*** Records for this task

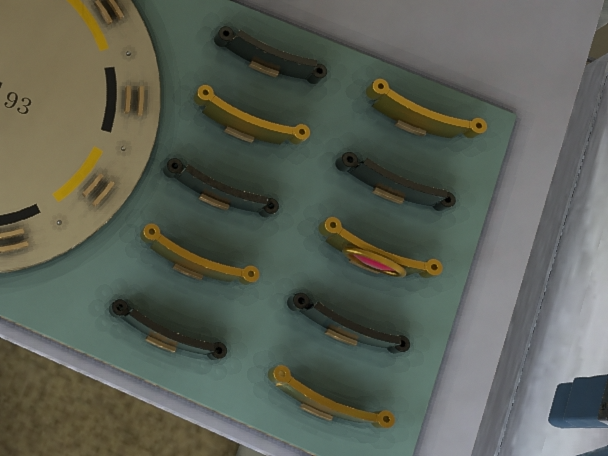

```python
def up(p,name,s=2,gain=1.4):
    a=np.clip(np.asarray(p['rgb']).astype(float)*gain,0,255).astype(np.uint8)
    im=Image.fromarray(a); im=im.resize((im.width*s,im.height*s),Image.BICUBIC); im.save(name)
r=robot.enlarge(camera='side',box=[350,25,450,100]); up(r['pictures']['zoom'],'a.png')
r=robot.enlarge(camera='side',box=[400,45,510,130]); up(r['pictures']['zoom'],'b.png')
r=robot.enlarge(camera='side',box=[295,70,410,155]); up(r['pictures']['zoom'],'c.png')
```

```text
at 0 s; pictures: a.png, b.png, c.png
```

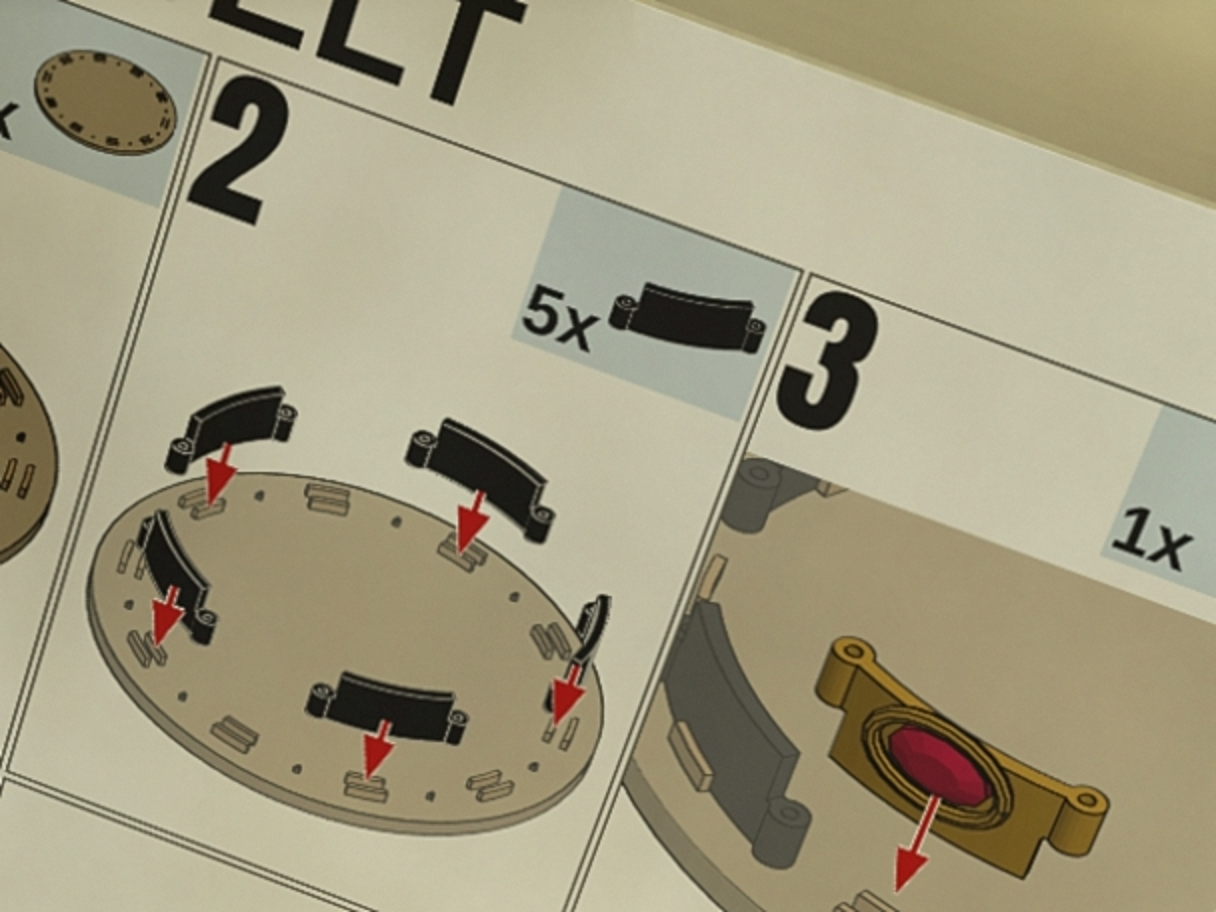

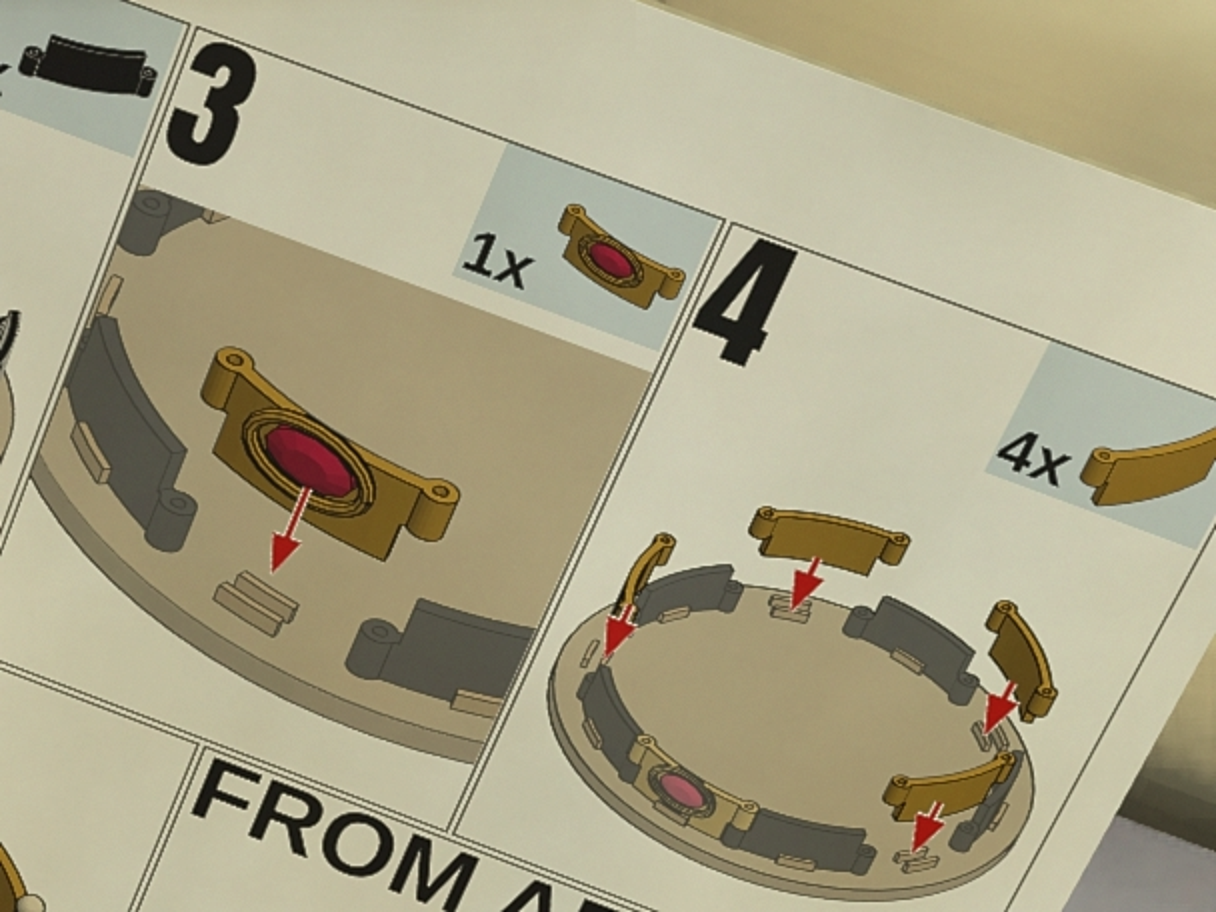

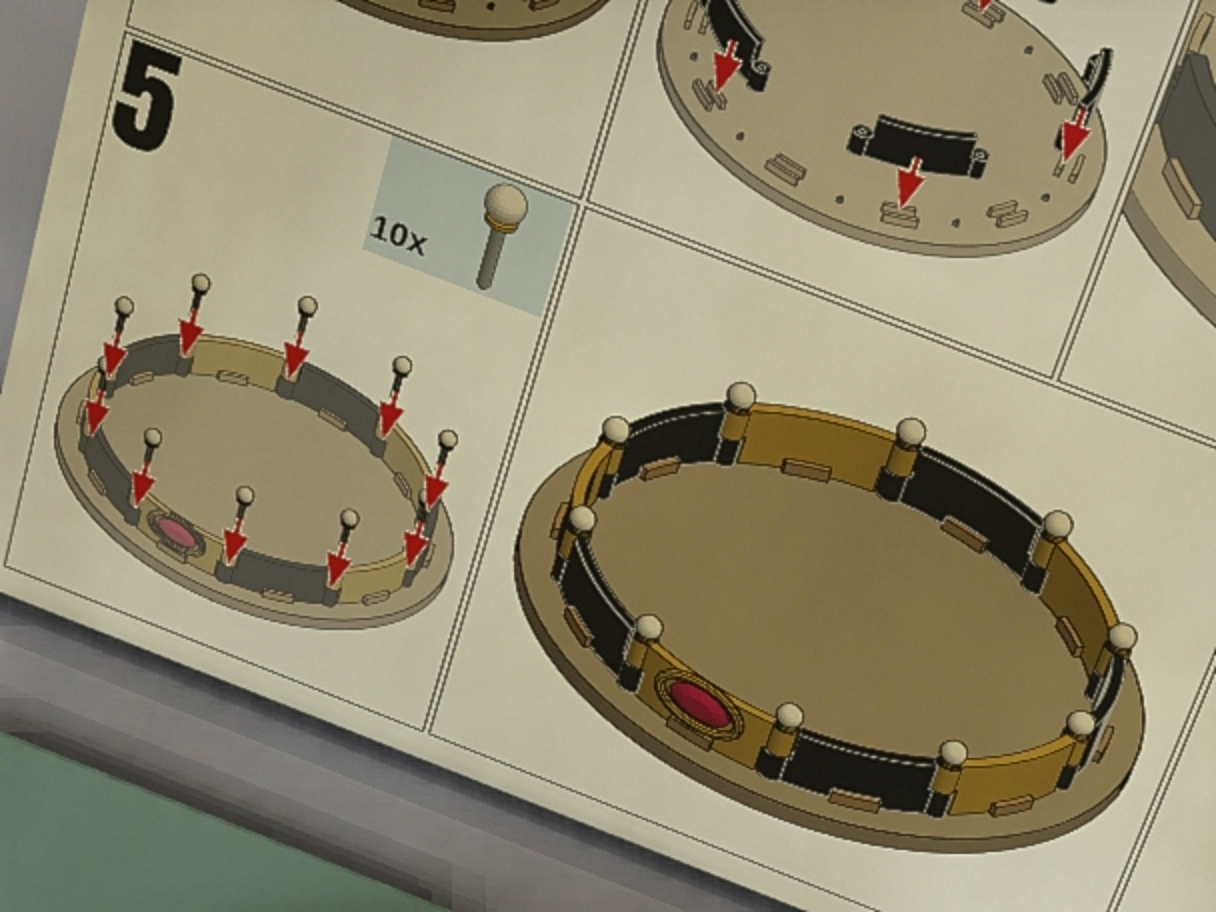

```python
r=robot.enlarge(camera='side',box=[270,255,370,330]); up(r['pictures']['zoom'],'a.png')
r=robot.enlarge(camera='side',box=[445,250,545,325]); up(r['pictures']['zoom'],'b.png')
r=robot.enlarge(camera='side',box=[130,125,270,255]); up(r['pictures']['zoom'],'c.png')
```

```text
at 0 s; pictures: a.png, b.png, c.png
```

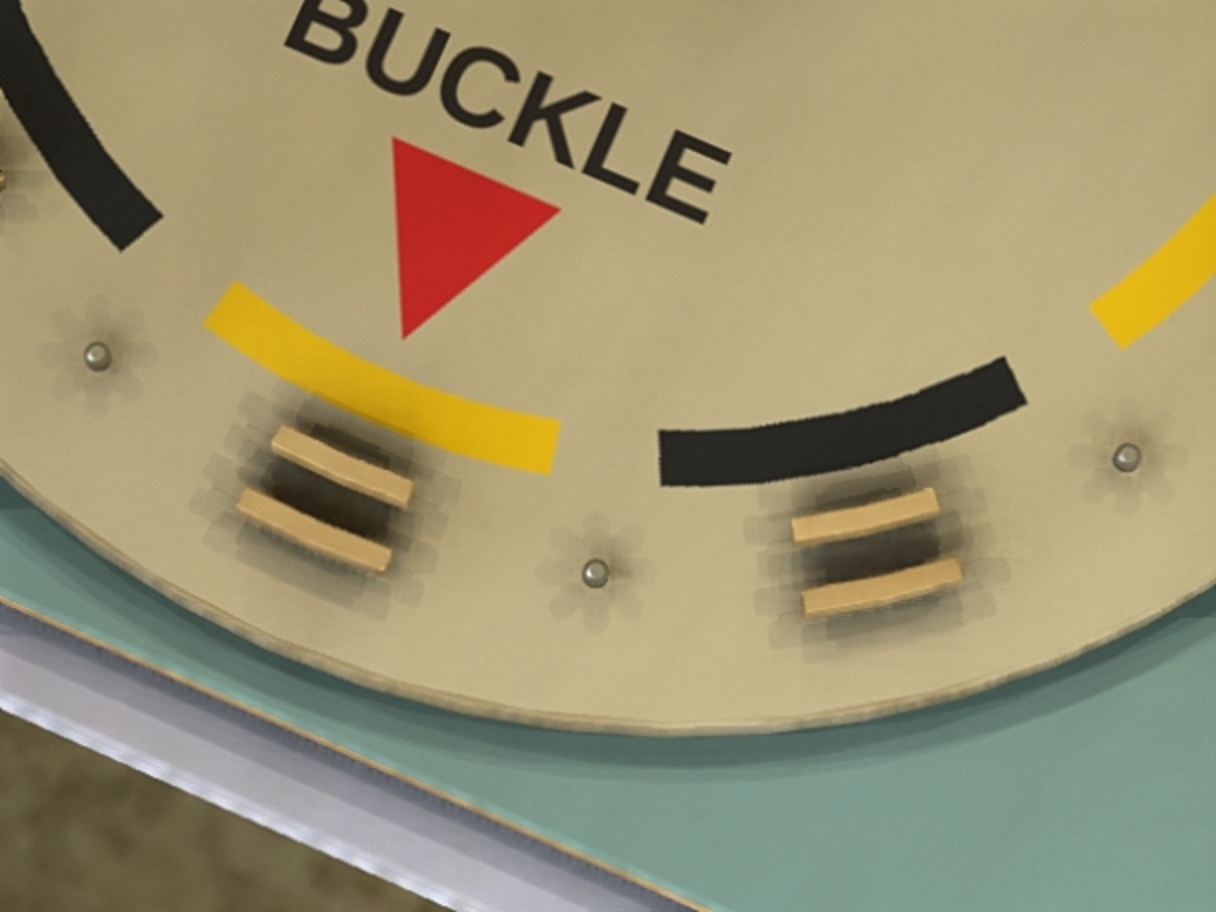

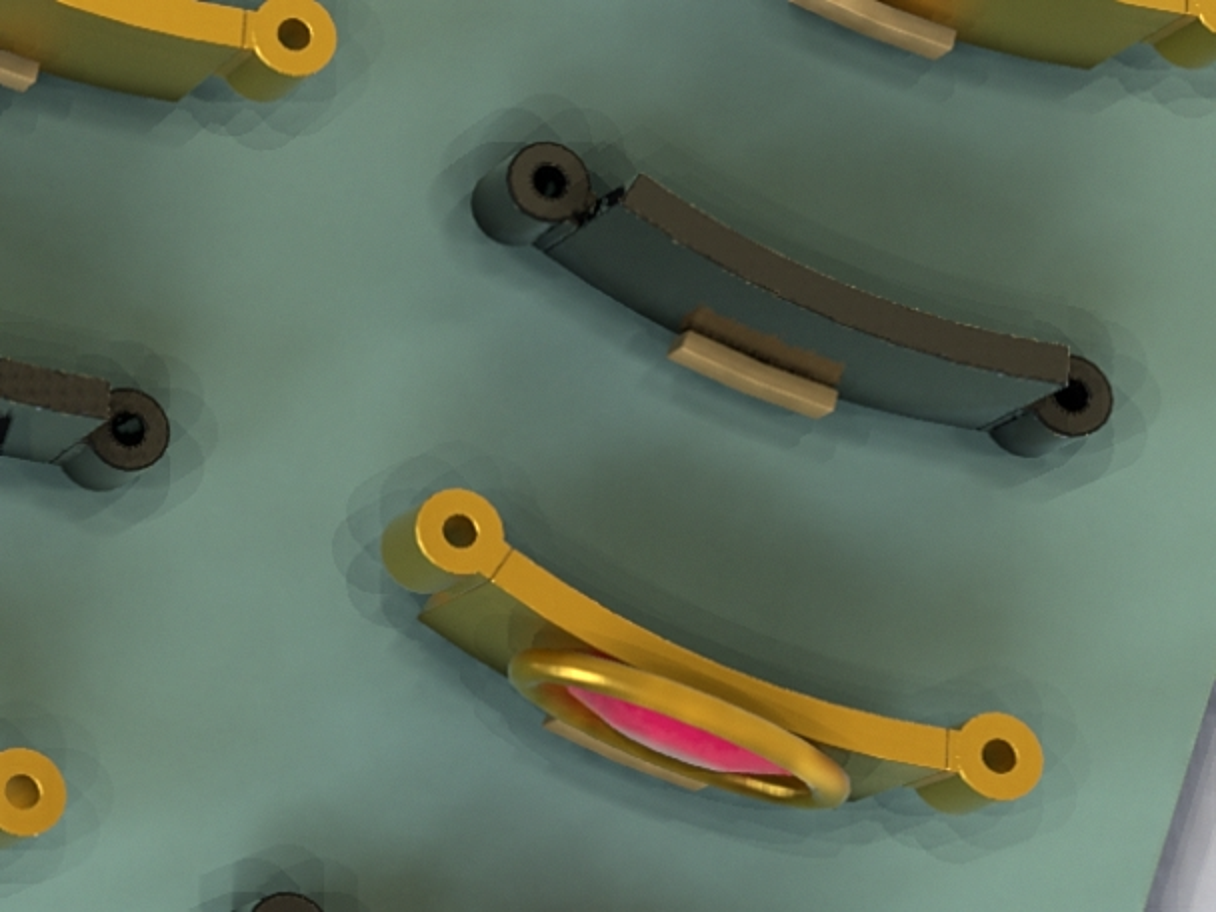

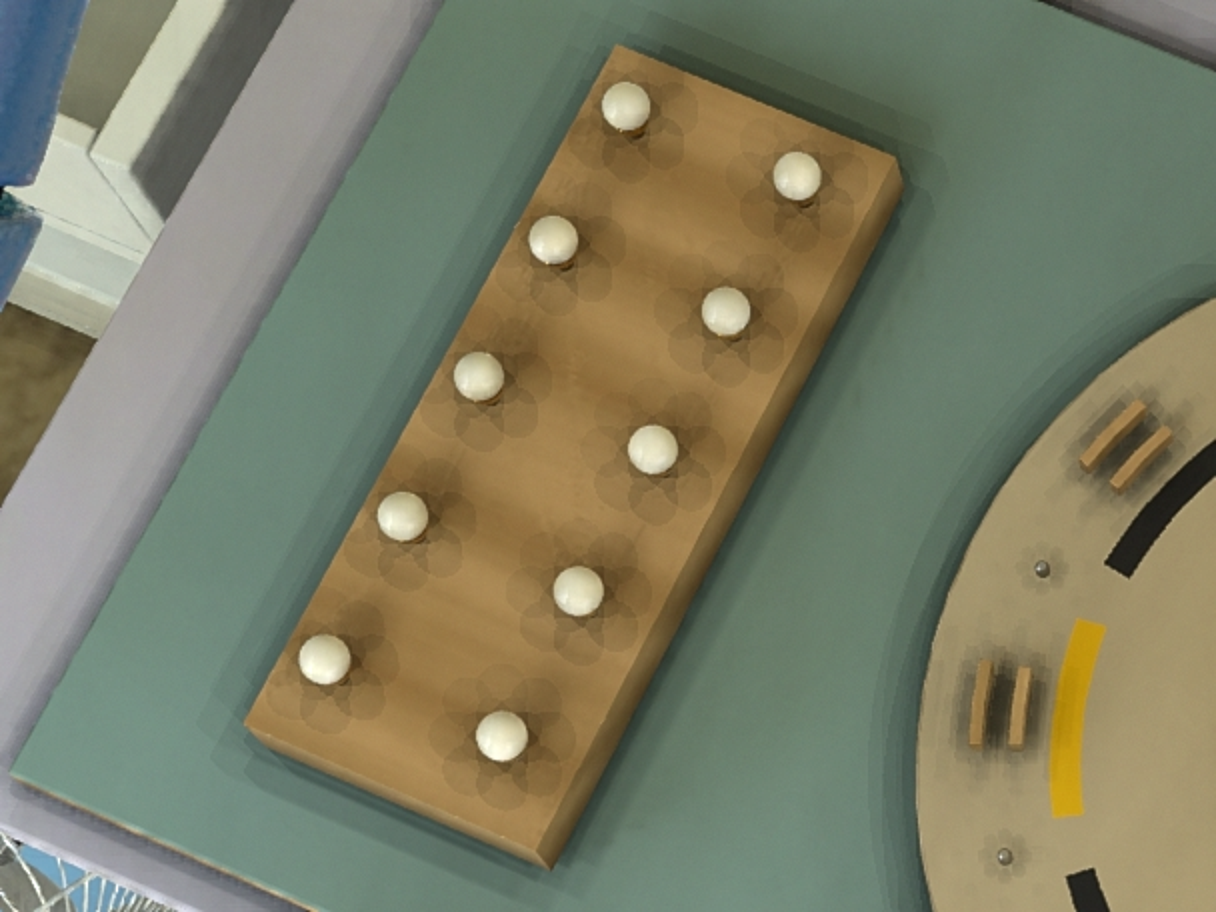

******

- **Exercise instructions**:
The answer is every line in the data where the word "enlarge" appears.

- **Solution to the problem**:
r=robot.enlarge(camera='side',box=[350,25,450,100]); up(r['pictures']['zoom'],'a.png')
r=robot.enlarge(camera='side',box=[400,45,510,130]); up(r['pictures']['zoom'],'b.png')
r=robot.enlarge(camera='side',box=[295,70,410,155]); up(r['pictures']['zoom'],'c.png')
r=robot.enlarge(camera='side',box=[270,255,370,330]); up(r['pictures']['zoom'],'a.png')
r=robot.enlarge(camera='side',box=[445,250,545,325]); up(r['pictures']['zoom'],'b.png')
r=robot.enlarge(camera='side',box=[130,125,270,255]); up(r['pictures']['zoom'],'c.png')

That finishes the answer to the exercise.